Pastor, Collegedale, Tennessee

Sabbath by Sabbath good sermons are preached by godly ministers in Seventh-day Adventist churches, but seldom is a specific call made for unbelievers to accept Christ and become members of His church. Too often the preacher will finish his discourse with a brief benediction and then sit down. Or it may be that all are in­vited to raise their hands if they love the Lord and want to be ready when He comes. Of course, every hand usually goes up, but seldom has a real decision been made.

"In every congregation there are souls who are hesitating, almost decided to be wholly for God. Decisions are being made; but too often the minister has not the spirit and power of the message, and no direct appeals are made to those who are trem­bling in the balance."—Gospel Workers, p. 151.

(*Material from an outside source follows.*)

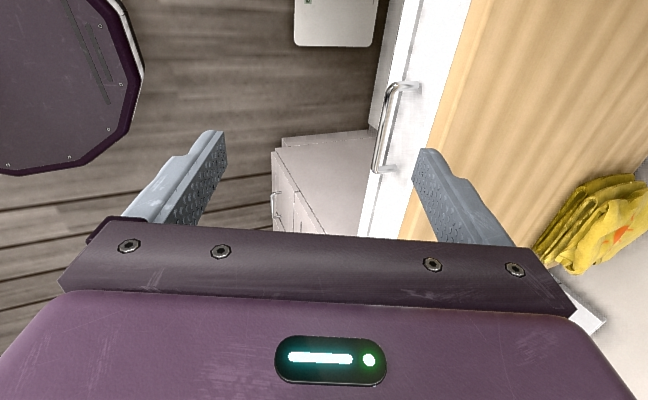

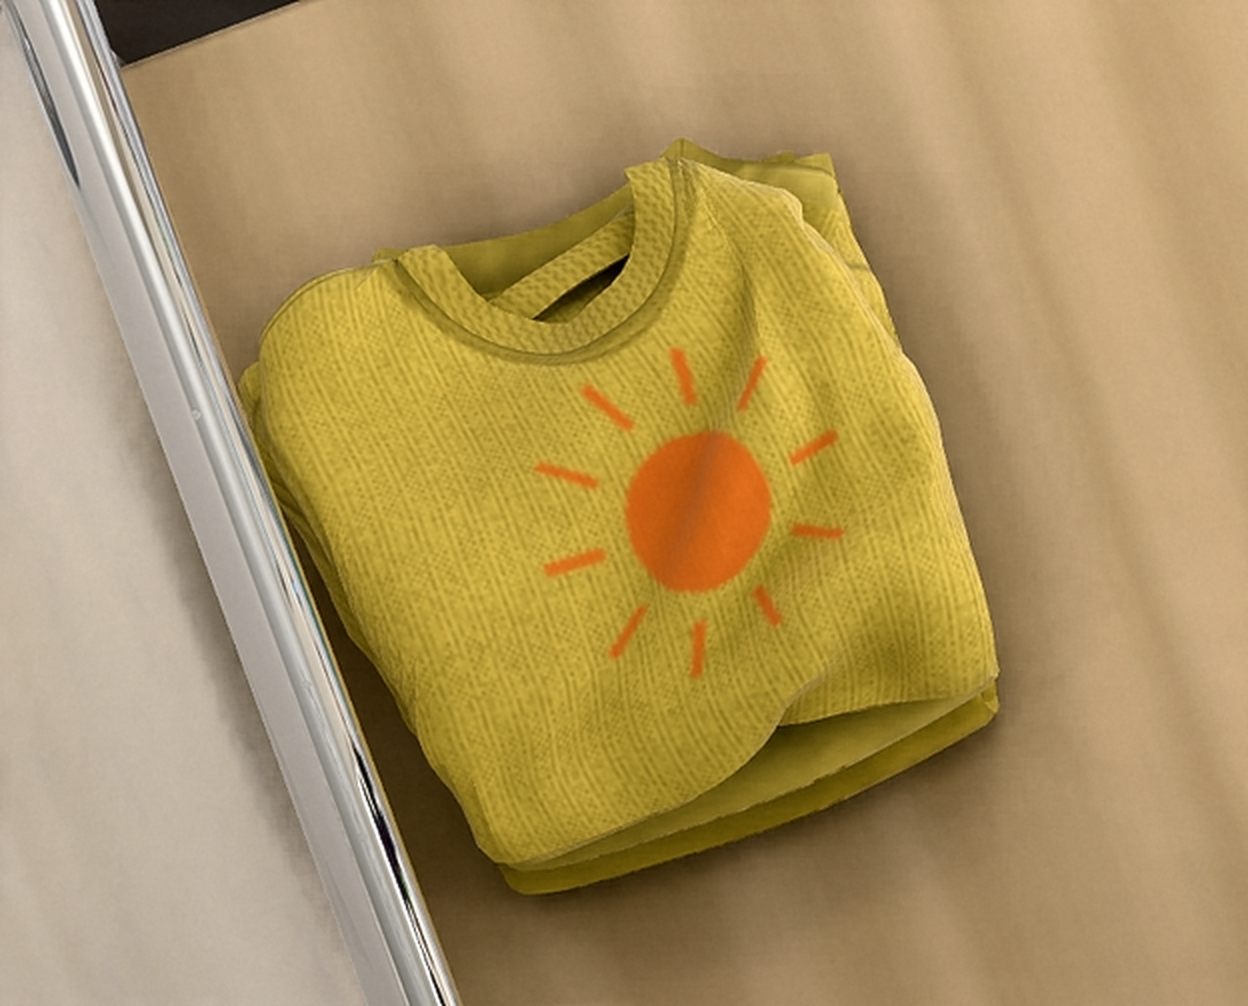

Think of it If in every audience there is at least one person hesitating, almost persuaded, then how can a minister of the gospel close a sermon without giving that one an opportunity to publicly express his desire? The casual raising of the hand by all those who want to be remembered in the closing prayer is hardly specific enough. Almost invariably the whole con­gregation responds to these general calls. How much better it might be if fewer re­sponded but with a definite purpose in mind.

Visitors have of ten attended  our churches for months at a time without hearing a call extended by the pastor. Some have been led to inquire just how one can become a member of the church. This is pathetic. Think how many others there may be who never ask.

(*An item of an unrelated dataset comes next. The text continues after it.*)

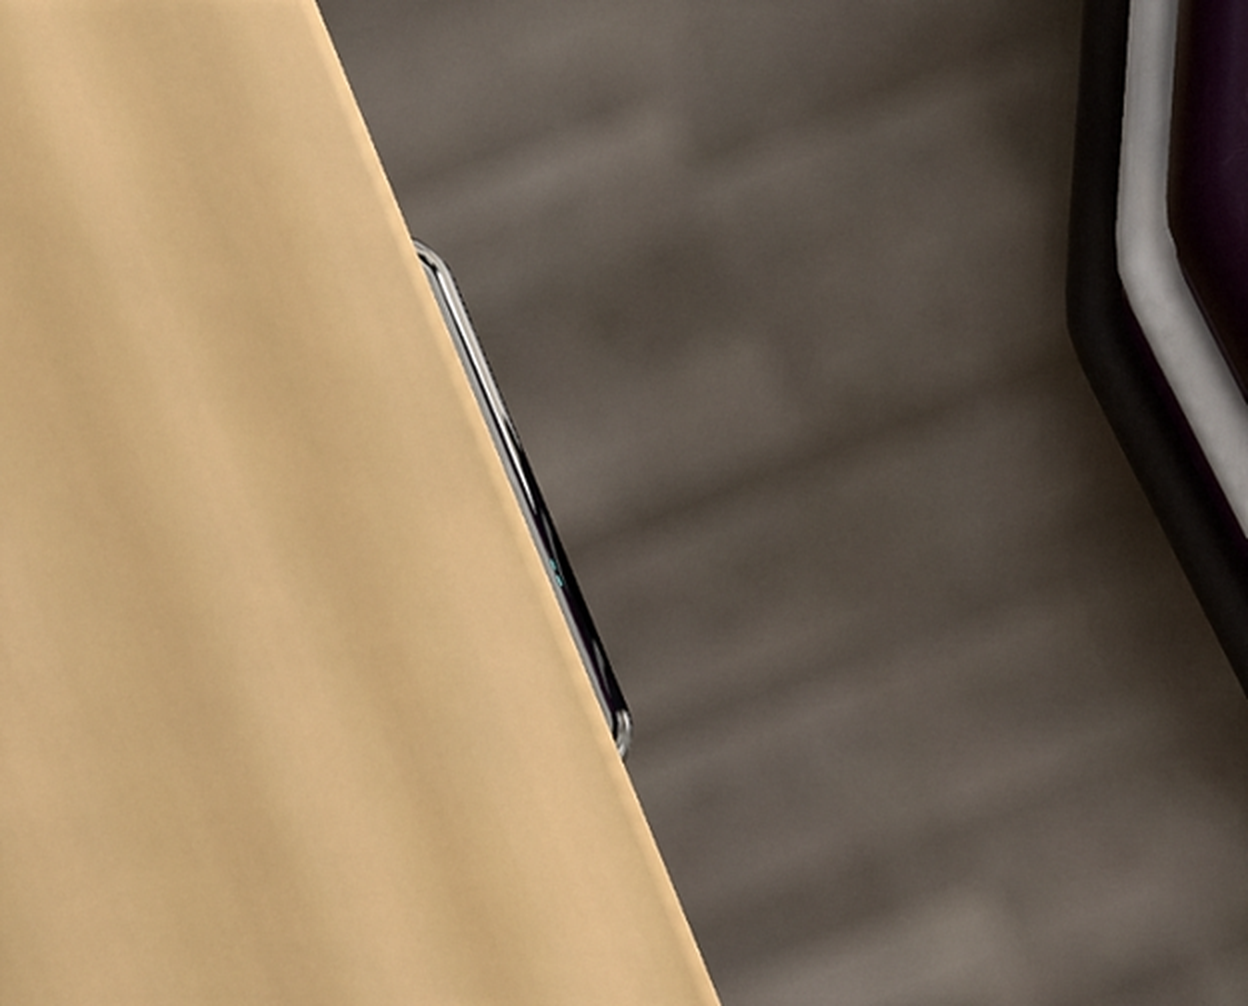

General sermons, like general calls, sel­dom produce effective decisions for Christ.

"Never should he [the minister] preach a sermon that does not help his hearers to see more plainly what they must do to be saved."—Ibid., p. 153. "There are many who want to know what they must do to be saved. They want a plain and clear ex­planation of the steps requisite in conversion, and there should not a sermon be given unless a portion of that discourse is to especially make plain the way that sinners may come to Christ and be saved."—Selected Messages, book 1, p. 157.

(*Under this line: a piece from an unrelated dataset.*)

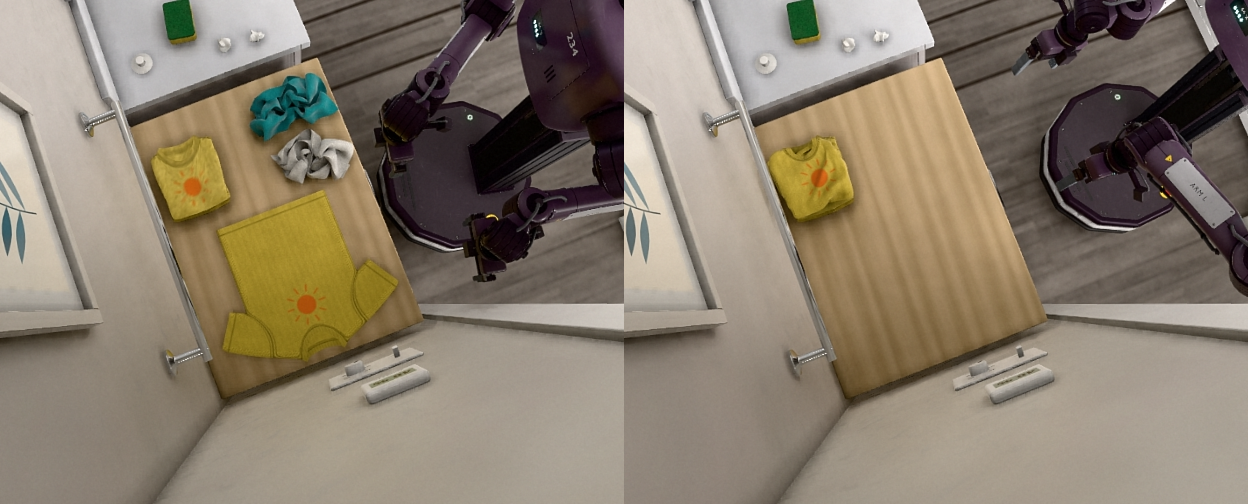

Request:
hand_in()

This means that when a Sabbath sermon is presented on any subject, whether it be on the atonement, signs of the times, temper­ance, health reform, religious liberty, or In-gathering, it should awaken in the sinner's heart his need for Christ, and at the close of that sermon a call should be extended and an invitation hymn should be sung. The unsaved ought then to be invited to step forward and thus silently announce that it is the desire of their heart to follow the Saviour.

Occasionally, a general call could be made so that the whole congregation would have an opportunity to respond, but more tangible results will be seen when a specific call is made after each sermon, inviting non­members to affiliate with the church and backsliders to publicly rededicate their lives to God. It can be made clear that those who come forward will have opportunity to re­ceive personal studies in preparation for baptism.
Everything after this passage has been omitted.